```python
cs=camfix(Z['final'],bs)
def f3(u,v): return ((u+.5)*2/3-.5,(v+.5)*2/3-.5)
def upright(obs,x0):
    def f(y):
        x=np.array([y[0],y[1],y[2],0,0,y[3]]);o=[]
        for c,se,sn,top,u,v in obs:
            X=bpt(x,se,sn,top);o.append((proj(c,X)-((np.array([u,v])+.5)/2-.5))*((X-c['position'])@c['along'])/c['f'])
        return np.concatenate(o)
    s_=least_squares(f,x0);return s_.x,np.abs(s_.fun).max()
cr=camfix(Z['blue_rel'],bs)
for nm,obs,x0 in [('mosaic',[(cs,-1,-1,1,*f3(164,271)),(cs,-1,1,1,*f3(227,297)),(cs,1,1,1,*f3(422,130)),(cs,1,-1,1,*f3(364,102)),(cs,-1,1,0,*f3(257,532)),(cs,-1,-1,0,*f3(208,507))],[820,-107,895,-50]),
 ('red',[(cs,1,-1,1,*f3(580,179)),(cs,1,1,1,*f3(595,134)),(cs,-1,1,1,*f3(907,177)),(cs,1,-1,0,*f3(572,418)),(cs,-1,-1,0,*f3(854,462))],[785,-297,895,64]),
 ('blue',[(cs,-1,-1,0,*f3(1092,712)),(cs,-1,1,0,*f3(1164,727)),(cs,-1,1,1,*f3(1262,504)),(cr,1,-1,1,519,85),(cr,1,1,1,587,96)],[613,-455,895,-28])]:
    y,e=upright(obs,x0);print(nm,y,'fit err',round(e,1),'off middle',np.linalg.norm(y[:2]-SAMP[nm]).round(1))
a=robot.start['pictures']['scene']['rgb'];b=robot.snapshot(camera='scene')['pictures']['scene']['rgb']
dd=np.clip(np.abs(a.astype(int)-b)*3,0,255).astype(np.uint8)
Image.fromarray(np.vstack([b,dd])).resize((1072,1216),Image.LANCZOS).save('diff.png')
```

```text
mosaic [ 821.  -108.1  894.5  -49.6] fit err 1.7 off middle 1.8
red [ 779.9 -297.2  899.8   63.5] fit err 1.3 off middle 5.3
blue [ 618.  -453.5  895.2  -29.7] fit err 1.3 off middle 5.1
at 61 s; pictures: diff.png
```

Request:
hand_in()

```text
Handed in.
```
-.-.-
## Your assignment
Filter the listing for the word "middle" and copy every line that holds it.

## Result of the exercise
    y,e=upright(obs,x0);print(nm,y,'fit err',round(e,1),'off middle',np.linalg.norm(y[:2]-SAMP[nm]).round(1))
mosaic [ 821.  -108.1  894.5  -49.6] fit err 1.7 off middle 1.8
red [ 779.9 -297.2  899.8   63.5] fit err 1.3 off middle 5.3
blue [ 618.  -453.5  895.2  -29.7] fit err 1.3 off middle 5.1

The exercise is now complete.